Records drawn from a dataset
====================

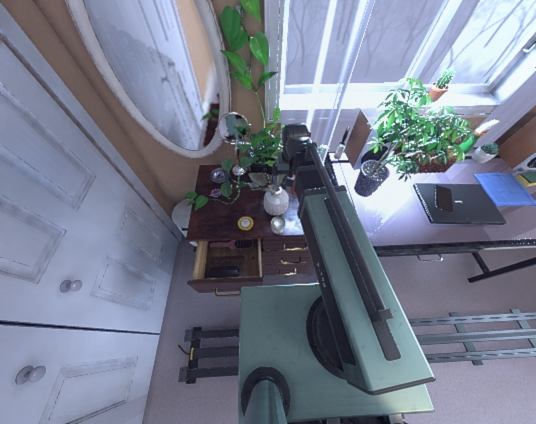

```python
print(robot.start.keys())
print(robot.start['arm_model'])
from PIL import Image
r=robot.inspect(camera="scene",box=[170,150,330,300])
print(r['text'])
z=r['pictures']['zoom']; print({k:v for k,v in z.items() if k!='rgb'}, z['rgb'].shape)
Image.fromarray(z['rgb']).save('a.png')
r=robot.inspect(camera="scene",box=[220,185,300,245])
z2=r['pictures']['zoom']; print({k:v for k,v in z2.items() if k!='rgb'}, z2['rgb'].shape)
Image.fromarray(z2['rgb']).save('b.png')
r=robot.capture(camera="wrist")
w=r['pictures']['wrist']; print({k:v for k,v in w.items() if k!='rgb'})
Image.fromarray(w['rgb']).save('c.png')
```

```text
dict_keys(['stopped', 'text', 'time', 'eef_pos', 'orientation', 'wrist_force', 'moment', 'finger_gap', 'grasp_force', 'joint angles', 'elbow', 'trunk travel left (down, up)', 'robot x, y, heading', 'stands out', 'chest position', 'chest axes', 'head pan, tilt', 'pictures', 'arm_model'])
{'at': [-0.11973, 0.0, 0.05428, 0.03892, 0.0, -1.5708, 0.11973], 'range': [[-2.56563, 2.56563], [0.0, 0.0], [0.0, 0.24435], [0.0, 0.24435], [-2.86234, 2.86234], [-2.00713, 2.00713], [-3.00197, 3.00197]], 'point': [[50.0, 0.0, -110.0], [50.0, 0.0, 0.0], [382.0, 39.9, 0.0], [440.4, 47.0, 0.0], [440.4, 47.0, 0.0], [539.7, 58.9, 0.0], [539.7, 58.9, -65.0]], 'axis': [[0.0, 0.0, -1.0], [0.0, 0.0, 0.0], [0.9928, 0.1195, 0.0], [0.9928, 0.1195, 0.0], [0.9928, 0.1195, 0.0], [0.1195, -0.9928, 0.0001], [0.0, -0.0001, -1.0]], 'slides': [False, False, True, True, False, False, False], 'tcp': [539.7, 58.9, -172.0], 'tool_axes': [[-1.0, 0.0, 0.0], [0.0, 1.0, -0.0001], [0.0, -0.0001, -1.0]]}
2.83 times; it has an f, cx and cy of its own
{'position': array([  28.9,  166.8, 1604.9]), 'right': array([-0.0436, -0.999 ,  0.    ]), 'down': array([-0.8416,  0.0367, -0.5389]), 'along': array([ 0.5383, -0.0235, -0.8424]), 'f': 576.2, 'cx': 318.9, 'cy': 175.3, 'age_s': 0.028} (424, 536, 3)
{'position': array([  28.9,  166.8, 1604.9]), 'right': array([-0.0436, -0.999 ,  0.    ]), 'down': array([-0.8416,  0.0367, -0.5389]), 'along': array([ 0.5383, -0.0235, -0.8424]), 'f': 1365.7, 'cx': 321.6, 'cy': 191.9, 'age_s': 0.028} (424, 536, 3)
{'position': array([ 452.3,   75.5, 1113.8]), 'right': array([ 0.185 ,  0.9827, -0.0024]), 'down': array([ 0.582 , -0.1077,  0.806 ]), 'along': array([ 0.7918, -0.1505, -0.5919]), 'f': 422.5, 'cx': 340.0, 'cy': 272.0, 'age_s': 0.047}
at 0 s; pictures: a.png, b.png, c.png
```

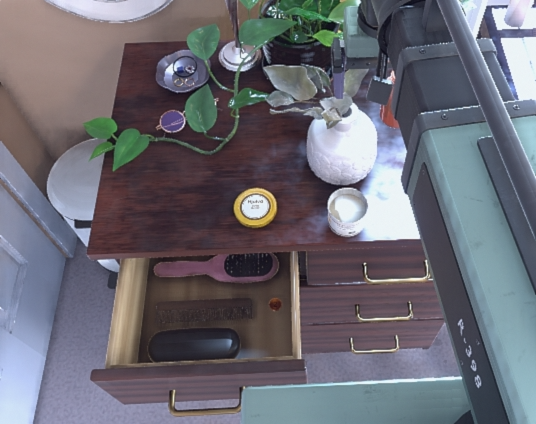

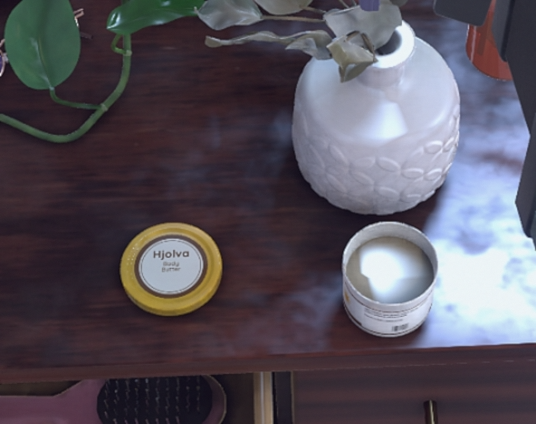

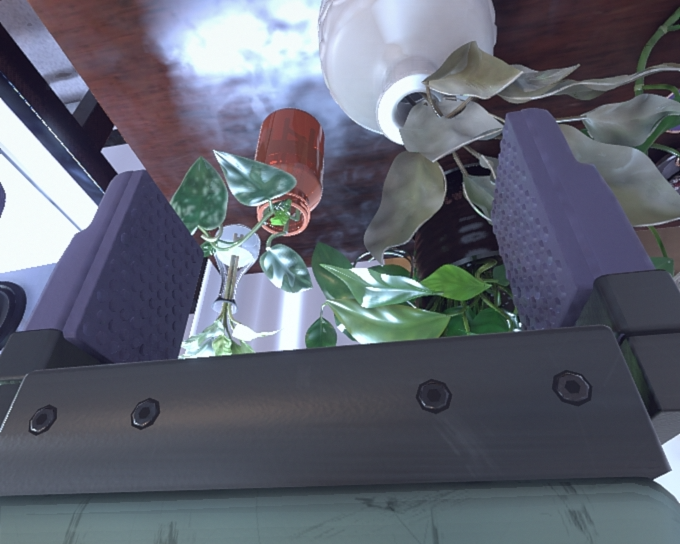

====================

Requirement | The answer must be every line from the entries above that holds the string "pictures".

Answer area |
z=r['pictures']['zoom']; print({k:v for k,v in z.items() if k!='rgb'}, z['rgb'].shape)
z2=r['pictures']['zoom']; print({k:v for k,v in z2.items() if k!='rgb'}, z2['rgb'].shape)
w=r['pictures']['wrist']; print({k:v for k,v in w.items() if k!='rgb'})
dict_keys(['stopped', 'text', 'time', 'eef_pos', 'orientation', 'wrist_force', 'moment', 'finger_gap', 'grasp_force', 'joint angles', 'elbow', 'trunk travel left (down, up)', 'robot x, y, heading', 'stands out', 'chest position', 'chest axes', 'head pan, tilt', 'pictures', 'arm_model'])
at 0 s; pictures: a.png, b.png, c.png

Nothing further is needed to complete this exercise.